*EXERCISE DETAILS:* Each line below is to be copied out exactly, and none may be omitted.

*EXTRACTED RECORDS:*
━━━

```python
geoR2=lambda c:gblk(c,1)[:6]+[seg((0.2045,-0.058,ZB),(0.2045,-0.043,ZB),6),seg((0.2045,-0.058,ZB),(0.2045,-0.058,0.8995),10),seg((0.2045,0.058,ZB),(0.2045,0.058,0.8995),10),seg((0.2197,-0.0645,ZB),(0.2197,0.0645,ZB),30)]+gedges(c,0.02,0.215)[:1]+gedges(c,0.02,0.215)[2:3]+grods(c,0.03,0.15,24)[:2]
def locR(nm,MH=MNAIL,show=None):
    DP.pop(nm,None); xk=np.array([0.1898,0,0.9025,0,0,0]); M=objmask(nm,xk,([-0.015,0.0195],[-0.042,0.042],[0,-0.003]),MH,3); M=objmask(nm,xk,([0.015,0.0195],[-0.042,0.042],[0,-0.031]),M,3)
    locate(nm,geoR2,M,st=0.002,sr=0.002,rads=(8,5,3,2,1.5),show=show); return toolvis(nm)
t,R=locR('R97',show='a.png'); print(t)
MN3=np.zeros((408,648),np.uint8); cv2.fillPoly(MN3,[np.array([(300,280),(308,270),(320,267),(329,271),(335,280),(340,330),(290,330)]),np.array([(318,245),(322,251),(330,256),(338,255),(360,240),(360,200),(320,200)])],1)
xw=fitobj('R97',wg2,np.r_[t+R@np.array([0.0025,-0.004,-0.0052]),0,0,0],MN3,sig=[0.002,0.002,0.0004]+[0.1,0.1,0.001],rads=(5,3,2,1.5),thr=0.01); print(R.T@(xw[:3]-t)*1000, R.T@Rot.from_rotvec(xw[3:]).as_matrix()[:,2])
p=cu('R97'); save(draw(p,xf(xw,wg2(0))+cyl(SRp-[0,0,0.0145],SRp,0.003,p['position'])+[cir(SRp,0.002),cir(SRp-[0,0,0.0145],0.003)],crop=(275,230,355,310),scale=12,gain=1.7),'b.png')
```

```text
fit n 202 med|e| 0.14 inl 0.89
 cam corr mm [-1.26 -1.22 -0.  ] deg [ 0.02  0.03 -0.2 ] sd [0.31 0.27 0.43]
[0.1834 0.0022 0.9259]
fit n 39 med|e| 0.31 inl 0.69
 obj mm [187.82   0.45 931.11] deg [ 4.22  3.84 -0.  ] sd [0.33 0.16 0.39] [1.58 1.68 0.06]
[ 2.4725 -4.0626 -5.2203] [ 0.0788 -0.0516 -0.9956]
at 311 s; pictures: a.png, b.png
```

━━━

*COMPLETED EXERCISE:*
```python
geoR2=lambda c:gblk(c,1)[:6]+[seg((0.2045,-0.058,ZB),(0.2045,-0.043,ZB),6),seg((0.2045,-0.058,ZB),(0.2045,-0.058,0.8995),10),seg((0.2045,0.058,ZB),(0.2045,0.058,0.8995),10),seg((0.2197,-0.0645,ZB),(0.2197,0.0645,ZB),30)]+gedges(c,0.02,0.215)[:1]+gedges(c,0.02,0.215)[2:3]+grods(c,0.03,0.15,24)[:2]
def locR(nm,MH=MNAIL,show=None):
    DP.pop(nm,None); xk=np.array([0.1898,0,0.9025,0,0,0]); M=objmask(nm,xk,([-0.015,0.0195],[-0.042,0.042],[0,-0.003]),MH,3); M=objmask(nm,xk,([0.015,0.0195],[-0.042,0.042],[0,-0.031]),M,3)
    locate(nm,geoR2,M,st=0.002,sr=0.002,rads=(8,5,3,2,1.5),show=show); return toolvis(nm)
t,R=locR('R97',show='a.png'); print(t)
MN3=np.zeros((408,648),np.uint8); cv2.fillPoly(MN3,[np.array([(300,280),(308,270),(320,267),(329,271),(335,280),(340,330),(290,330)]),np.array([(318,245),(322,251),(330,256),(338,255),(360,240),(360,200),(320,200)])],1)
xw=fitobj('R97',wg2,np.r_[t+R@np.array([0.0025,-0.004,-0.0052]),0,0,0],MN3,sig=[0.002,0.002,0.0004]+[0.1,0.1,0.001],rads=(5,3,2,1.5),thr=0.01); print(R.T@(xw[:3]-t)*1000, R.T@Rot.from_rotvec(xw[3:]).as_matrix()[:,2])
p=cu('R97'); save(draw(p,xf(xw,wg2(0))+cyl(SRp-[0,0,0.0145],SRp,0.003,p['position'])+[cir(SRp,0.002),cir(SRp-[0,0,0.0145],0.003)],crop=(275,230,355,310),scale=12,gain=1.7),'b.png')
```

```text
fit n 202 med|e| 0.14 inl 0.89
 cam corr mm [-1.26 -1.22 -0.  ] deg [ 0.02  0.03 -0.2 ] sd [0.31 0.27 0.43]
[0.1834 0.0022 0.9259]
fit n 39 med|e| 0.31 inl 0.69
 obj mm [187.82   0.45 931.11] deg [ 4.22  3.84 -0.  ] sd [0.33 0.16 0.39] [1.58 1.68 0.06]
[ 2.4725 -4.0626 -5.2203] [ 0.0788 -0.0516 -0.9956]
at 311 s; pictures: a.png, b.png
```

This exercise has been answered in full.